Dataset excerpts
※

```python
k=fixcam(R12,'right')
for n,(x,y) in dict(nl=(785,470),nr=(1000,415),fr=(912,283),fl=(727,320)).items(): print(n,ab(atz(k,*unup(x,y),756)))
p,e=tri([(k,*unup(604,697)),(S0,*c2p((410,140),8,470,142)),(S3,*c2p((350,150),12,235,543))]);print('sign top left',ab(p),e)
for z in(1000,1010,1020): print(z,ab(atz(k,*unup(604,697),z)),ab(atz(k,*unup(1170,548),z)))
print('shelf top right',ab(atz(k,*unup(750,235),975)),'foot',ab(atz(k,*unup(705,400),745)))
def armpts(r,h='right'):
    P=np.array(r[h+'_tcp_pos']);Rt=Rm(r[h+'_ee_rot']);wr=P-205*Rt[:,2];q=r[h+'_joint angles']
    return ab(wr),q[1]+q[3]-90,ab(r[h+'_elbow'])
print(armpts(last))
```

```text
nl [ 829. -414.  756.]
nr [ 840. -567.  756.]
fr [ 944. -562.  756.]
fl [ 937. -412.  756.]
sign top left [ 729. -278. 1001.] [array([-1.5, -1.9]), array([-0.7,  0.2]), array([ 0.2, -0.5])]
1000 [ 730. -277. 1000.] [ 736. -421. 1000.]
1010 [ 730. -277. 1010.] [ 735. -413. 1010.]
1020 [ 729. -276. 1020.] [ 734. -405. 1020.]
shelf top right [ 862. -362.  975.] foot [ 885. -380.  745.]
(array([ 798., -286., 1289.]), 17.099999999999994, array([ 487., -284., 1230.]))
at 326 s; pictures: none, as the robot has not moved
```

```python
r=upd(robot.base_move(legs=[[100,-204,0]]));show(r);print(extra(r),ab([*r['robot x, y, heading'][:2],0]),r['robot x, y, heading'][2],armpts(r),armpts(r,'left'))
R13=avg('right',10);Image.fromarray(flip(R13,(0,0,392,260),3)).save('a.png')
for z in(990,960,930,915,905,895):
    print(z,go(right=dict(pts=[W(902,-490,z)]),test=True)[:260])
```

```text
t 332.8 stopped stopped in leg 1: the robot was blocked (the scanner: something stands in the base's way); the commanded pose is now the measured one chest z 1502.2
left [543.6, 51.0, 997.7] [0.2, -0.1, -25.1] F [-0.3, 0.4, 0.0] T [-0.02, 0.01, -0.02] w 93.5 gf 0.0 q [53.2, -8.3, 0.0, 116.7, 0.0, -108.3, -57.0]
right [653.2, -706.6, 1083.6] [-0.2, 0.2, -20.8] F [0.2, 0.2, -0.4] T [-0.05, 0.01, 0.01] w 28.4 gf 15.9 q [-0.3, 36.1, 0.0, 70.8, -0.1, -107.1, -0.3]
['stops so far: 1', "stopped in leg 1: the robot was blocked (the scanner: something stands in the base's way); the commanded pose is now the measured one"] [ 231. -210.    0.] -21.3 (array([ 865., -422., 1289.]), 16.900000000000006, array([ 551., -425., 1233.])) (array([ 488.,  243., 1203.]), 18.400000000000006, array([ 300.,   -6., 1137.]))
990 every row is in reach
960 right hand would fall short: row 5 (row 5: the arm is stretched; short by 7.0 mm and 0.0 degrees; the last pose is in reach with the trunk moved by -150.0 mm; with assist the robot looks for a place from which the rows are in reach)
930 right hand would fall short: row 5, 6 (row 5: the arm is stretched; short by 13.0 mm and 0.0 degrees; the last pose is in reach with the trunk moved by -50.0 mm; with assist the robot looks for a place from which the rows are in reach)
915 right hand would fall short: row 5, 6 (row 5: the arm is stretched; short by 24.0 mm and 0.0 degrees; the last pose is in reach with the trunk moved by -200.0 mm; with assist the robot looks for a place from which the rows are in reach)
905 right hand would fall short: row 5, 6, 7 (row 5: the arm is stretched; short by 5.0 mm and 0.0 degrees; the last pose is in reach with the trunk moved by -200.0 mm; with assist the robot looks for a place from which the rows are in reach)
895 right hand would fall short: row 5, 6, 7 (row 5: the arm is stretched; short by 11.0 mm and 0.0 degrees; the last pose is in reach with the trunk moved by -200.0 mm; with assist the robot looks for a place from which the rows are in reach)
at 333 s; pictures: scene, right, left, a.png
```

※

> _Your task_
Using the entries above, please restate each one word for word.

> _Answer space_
```python
k=fixcam(R12,'right')
for n,(x,y) in dict(nl=(785,470),nr=(1000,415),fr=(912,283),fl=(727,320)).items(): print(n,ab(atz(k,*unup(x,y),756)))
p,e=tri([(k,*unup(604,697)),(S0,*c2p((410,140),8,470,142)),(S3,*c2p((350,150),12,235,543))]);print('sign top left',ab(p),e)
for z in(1000,1010,1020): print(z,ab(atz(k,*unup(604,697),z)),ab(atz(k,*unup(1170,548),z)))
print('shelf top right',ab(atz(k,*unup(750,235),975)),'foot',ab(atz(k,*unup(705,400),745)))
def armpts(r,h='right'):
    P=np.array(r[h+'_tcp_pos']);Rt=Rm(r[h+'_ee_rot']);wr=P-205*Rt[:,2];q=r[h+'_joint angles']
    return ab(wr),q[1]+q[3]-90,ab(r[h+'_elbow'])
print(armpts(last))
```

```text
nl [ 829. -414.  756.]
nr [ 840. -567.  756.]
fr [ 944. -562.  756.]
fl [ 937. -412.  756.]
sign top left [ 729. -278. 1001.] [array([-1.5, -1.9]), array([-0.7,  0.2]), array([ 0.2, -0.5])]
1000 [ 730. -277. 1000.] [ 736. -421. 1000.]
1010 [ 730. -277. 1010.] [ 735. -413. 1010.]
1020 [ 729. -276. 1020.] [ 734. -405. 1020.]
shelf top right [ 862. -362.  975.] foot [ 885. -380.  745.]
(array([ 798., -286., 1289.]), 17.099999999999994, array([ 487., -284., 1230.]))
at 326 s; pictures: none, as the robot has not moved
```

```python
r=upd(robot.base_move(legs=[[100,-204,0]]));show(r);print(extra(r),ab([*r['robot x, y, heading'][:2],0]),r['robot x, y, heading'][2],armpts(r),armpts(r,'left'))
R13=avg('right',10);Image.fromarray(flip(R13,(0,0,392,260),3)).save('a.png')
for z in(990,960,930,915,905,895):
    print(z,go(right=dict(pts=[W(902,-490,z)]),test=True)[:260])
```

```text
t 332.8 stopped stopped in leg 1: the robot was blocked (the scanner: something stands in the base's way); the commanded pose is now the measured one chest z 1502.2
left [543.6, 51.0, 997.7] [0.2, -0.1, -25.1] F [-0.3, 0.4, 0.0] T [-0.02, 0.01, -0.02] w 93.5 gf 0.0 q [53.2, -8.3, 0.0, 116.7, 0.0, -108.3, -57.0]
right [653.2, -706.6, 1083.6] [-0.2, 0.2, -20.8] F [0.2, 0.2, -0.4] T [-0.05, 0.01, 0.01] w 28.4 gf 15.9 q [-0.3, 36.1, 0.0, 70.8, -0.1, -107.1, -0.3]
['stops so far: 1', "stopped in leg 1: the robot was blocked (the scanner: something stands in the base's way); the commanded pose is now the measured one"] [ 231. -210.    0.] -21.3 (array([ 865., -422., 1289.]), 16.900000000000006, array([ 551., -425., 1233.])) (array([ 488.,  243., 1203.]), 18.400000000000006, array([ 300.,   -6., 1137.]))
990 every row is in reach
960 right hand would fall short: row 5 (row 5: the arm is stretched; short by 7.0 mm and 0.0 degrees; the last pose is in reach with the trunk moved by -150.0 mm; with assist the robot looks for a place from which the rows are in reach)
930 right hand would fall short: row 5, 6 (row 5: the arm is stretched; short by 13.0 mm and 0.0 degrees; the last pose is in reach with the trunk moved by -50.0 mm; with assist the robot looks for a place from which the rows are in reach)
915 right hand would fall short: row 5, 6 (row 5: the arm is stretched; short by 24.0 mm and 0.0 degrees; the last pose is in reach with the trunk moved by -200.0 mm; with assist the robot looks for a place from which the rows are in reach)
905 right hand would fall short: row 5, 6, 7 (row 5: the arm is stretched; short by 5.0 mm and 0.0 degrees; the last pose is in reach with the trunk moved by -200.0 mm; with assist the robot looks for a place from which the rows are in reach)
895 right hand would fall short: row 5, 6, 7 (row 5: the arm is stretched; short by 11.0 mm and 0.0 degrees; the last pose is in reach with the trunk moved by -200.0 mm; with assist the robot looks for a place from which the rows are in reach)
at 333 s; pictures: scene, right, left, a.png
```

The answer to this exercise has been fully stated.